Title : Is forced prayer the answer to the National Anthem problem?
link : Is forced prayer the answer to the National Anthem problem?
Is forced prayer the answer to the National Anthem problem?
I'm watching the opening ceremony for the Ravens vs. Steelers game on TV right now because I wanted to see how they'd handle it. The plan was in place, with an announcer on the public address system saying:Before the singing of the National Anthem, please join Ravens players and coaches and the entire Ravens organization to pray that we as a nation, embrace kindness, unity, equality, and justice for all Americans.All the players shown on camera then took the position that we've seen players use in the protests during the National Anthem. So the position that meant protest was supposed to transform into meaning supplication toward God.
This was coercive prayer, and I don't know what kinds of religious-freedom objections the players and coaches and spectators might feel: Is there something wrong with using prayer this way, to fix a political (and commercial) problem?
The Ravens coach, John Harbaugh — who is a vocal Catholic — made the sign of the cross, and I wondered if there were others whose religion impels them to pray in some special way that was not provided for here and still others who are nonbelievers and troubled by the burden of coerced prayer.
From the fans, I heard loud booing, which I interpret as calling bullshit on the instrumental use of religion to preserve the protest gesture they don't like.
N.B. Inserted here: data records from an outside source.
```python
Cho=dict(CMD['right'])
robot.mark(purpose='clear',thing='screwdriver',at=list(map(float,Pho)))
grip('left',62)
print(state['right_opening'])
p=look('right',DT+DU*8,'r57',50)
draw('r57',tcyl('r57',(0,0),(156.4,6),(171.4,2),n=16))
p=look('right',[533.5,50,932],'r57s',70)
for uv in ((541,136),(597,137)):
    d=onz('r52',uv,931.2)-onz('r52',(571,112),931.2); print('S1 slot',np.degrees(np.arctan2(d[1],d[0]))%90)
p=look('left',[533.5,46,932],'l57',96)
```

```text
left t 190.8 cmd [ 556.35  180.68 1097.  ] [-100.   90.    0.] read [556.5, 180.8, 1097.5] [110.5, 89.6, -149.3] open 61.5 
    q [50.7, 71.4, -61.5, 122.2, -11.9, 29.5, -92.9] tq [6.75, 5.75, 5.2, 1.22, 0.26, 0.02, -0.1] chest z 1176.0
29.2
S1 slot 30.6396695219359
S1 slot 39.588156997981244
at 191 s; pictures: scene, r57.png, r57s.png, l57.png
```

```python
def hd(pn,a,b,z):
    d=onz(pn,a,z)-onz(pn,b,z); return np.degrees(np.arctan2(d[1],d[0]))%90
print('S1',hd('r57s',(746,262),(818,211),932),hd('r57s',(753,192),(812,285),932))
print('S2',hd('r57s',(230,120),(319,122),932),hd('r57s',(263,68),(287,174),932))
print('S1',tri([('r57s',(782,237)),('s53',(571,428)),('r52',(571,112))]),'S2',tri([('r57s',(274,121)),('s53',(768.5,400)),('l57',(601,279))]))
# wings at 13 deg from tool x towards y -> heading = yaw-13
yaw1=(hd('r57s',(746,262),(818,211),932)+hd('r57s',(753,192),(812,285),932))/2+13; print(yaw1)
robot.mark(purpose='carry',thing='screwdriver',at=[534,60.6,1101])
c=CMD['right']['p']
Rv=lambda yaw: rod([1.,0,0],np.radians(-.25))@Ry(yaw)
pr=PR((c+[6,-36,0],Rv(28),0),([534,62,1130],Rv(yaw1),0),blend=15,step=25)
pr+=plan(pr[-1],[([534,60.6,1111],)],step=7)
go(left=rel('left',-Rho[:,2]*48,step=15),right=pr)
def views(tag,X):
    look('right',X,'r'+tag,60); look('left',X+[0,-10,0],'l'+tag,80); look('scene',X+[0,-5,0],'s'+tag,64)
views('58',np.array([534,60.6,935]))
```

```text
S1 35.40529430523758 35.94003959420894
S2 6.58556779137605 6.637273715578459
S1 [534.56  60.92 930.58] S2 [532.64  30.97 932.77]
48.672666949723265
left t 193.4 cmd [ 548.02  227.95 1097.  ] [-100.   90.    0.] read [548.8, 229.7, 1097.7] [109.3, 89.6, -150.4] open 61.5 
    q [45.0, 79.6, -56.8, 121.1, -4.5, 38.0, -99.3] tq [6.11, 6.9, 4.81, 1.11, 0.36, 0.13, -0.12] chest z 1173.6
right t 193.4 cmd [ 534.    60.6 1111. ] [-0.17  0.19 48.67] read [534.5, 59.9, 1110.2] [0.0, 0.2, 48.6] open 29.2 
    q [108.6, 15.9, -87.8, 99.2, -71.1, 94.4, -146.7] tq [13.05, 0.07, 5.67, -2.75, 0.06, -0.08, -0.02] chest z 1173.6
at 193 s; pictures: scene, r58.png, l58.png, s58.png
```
Management might have thought the prayer packaging would silence the crowd, lest they sound as though they are objecting to religion. Surely, religion will be respected. They thought wrong. Public displays of religion are often the insincere use of religion as a means to an end and sometimes it works, but it didn't work this time, judging by the boos.
But perhaps that was only a minority booing, the booers will be seen as disrespectful, and the pre-anthem kneeling in prayer will become the ongoing solution to the National Anthem problem. I kind of doubt that, because I associate political liberals with a longstanding objection to prayer before football games. Here, read what Linda Greenhouse wrote in the NYT about Santa Fe Independent School District v. Doe, the football prayer case. (Yes, this was about teenagers and public school, so there are big differences, but the point is that political liberals tend to have strong compunctions against coerced prayer and little sentimental empathy about football prayer.)
After the prayer at the Ravens game today, there was a particularly patriotic version of the National Anthem, complete with a call to "remove your hats as we honor our nation" and the "military who protect us" and a flyover A-10s — with fireworks — as the anthem — which was "written right here in Baltimore" — was sung in luscious harmony vocal trio from the US Air Force Heritage of America Band. The crowd in the stadium responded to all of that with great enthusiasm.
The players and coaches, of course, rose from the kneeling position before the anthem-related section of the opening ceremony began.